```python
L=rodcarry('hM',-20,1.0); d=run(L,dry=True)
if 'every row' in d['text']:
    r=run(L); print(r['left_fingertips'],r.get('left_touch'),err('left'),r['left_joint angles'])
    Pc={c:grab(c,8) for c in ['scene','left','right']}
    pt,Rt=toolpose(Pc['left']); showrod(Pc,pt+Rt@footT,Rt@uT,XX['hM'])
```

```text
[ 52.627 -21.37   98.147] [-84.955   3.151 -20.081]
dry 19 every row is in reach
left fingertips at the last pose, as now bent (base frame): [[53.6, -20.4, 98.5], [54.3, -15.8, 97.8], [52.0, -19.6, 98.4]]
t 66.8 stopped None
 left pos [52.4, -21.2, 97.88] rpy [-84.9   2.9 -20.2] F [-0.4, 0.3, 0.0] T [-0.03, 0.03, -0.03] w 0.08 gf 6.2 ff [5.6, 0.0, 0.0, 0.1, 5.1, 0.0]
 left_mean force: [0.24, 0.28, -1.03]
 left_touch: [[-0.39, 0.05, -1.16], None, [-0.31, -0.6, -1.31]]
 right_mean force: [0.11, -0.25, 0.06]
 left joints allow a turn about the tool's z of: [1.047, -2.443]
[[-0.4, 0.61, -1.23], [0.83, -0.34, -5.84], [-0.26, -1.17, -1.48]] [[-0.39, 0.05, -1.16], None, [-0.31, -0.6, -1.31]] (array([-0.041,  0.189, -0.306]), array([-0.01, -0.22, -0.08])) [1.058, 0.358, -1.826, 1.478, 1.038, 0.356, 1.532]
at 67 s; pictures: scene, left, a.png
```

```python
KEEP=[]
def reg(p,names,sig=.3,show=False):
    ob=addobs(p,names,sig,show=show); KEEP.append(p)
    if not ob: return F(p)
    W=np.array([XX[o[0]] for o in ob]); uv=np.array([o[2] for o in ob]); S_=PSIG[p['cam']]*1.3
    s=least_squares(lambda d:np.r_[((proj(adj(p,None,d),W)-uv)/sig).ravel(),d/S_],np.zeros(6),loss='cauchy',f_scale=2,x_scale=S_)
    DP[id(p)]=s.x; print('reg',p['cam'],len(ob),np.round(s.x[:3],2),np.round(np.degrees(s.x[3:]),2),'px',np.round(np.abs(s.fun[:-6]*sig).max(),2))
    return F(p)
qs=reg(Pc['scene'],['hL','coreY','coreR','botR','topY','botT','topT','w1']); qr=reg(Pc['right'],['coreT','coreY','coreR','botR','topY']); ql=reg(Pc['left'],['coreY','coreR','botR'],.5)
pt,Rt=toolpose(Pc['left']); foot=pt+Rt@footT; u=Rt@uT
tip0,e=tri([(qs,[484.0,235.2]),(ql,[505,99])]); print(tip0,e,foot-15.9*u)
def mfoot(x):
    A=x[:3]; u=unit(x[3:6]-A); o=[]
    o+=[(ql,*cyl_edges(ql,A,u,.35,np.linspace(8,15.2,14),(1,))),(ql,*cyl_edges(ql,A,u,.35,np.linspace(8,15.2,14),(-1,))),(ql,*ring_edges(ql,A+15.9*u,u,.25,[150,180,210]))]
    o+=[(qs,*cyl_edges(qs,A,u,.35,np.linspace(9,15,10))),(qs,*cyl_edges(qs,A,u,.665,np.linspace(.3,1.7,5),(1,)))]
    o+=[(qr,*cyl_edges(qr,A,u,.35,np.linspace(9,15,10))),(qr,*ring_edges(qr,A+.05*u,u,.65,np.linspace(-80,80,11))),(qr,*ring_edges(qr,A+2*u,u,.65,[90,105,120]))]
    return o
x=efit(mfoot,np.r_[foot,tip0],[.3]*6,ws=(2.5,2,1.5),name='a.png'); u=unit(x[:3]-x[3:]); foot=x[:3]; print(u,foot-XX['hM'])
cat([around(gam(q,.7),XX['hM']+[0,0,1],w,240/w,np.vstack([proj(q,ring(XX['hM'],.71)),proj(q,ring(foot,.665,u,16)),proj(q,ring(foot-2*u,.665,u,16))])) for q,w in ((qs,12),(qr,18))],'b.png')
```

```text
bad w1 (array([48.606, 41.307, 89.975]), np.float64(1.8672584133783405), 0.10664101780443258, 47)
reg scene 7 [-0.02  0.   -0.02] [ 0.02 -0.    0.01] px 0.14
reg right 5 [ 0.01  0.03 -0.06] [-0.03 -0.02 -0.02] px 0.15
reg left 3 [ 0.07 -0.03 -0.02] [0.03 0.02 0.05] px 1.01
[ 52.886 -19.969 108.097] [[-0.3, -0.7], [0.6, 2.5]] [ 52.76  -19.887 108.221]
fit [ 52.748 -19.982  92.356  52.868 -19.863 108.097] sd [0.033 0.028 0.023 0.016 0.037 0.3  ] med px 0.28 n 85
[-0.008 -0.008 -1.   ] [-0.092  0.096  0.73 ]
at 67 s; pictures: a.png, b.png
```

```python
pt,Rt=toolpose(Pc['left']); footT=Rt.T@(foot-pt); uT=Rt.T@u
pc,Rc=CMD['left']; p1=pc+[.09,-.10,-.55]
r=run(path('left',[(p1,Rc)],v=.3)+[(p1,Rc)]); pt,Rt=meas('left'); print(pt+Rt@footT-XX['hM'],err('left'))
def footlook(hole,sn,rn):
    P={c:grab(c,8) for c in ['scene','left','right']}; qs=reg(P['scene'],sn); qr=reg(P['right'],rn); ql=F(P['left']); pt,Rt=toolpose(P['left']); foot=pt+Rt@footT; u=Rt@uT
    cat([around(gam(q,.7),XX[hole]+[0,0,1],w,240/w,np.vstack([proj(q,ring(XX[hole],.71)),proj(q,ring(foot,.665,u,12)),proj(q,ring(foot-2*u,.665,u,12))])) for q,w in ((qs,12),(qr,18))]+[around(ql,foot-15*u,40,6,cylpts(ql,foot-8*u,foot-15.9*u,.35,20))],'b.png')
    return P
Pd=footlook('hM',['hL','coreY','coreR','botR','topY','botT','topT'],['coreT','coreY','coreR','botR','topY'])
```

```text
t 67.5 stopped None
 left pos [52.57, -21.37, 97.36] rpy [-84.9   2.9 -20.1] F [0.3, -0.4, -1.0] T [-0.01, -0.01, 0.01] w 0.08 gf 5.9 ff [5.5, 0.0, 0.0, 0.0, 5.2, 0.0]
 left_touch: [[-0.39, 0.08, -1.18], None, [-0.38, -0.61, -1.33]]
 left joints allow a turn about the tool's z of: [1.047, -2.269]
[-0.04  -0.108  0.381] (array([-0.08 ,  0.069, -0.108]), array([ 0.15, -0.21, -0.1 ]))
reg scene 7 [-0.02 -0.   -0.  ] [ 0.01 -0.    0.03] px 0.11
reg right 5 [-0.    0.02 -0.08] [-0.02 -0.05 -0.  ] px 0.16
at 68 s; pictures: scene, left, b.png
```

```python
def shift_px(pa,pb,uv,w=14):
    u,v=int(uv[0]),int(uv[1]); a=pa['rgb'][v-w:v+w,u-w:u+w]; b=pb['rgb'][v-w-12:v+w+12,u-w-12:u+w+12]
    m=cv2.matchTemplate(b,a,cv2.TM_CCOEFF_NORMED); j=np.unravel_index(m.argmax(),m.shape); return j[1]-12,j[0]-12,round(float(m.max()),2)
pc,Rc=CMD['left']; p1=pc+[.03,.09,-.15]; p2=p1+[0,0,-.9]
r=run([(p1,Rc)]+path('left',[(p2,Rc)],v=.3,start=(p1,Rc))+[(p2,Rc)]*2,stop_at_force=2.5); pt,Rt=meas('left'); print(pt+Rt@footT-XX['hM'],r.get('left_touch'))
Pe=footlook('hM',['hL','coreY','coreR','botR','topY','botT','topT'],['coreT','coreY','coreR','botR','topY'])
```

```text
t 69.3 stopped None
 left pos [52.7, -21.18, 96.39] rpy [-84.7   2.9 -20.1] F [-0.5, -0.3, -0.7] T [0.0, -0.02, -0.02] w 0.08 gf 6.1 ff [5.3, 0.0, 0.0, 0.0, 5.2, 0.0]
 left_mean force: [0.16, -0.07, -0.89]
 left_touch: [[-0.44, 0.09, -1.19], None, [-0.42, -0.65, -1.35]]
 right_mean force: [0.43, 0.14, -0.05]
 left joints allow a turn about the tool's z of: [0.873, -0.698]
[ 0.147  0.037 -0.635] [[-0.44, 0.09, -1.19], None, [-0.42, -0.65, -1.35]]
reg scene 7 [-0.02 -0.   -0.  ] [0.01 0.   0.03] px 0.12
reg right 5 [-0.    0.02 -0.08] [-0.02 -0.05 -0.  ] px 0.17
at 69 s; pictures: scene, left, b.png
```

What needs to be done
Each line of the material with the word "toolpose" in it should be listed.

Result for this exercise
    pt,Rt=toolpose(Pc['left']); showrod(Pc,pt+Rt@footT,Rt@uT,XX['hM'])
pt,Rt=toolpose(Pc['left']); foot=pt+Rt@footT; u=Rt@uT
pt,Rt=toolpose(Pc['left']); footT=Rt.T@(foot-pt); uT=Rt.T@u
    P={c:grab(c,8) for c in ['scene','left','right']}; qs=reg(P['scene'],sn); qr=reg(P['right'],rn); ql=F(P['left']); pt,Rt=toolpose(P['left']); foot=pt+Rt@footT; u=Rt@uT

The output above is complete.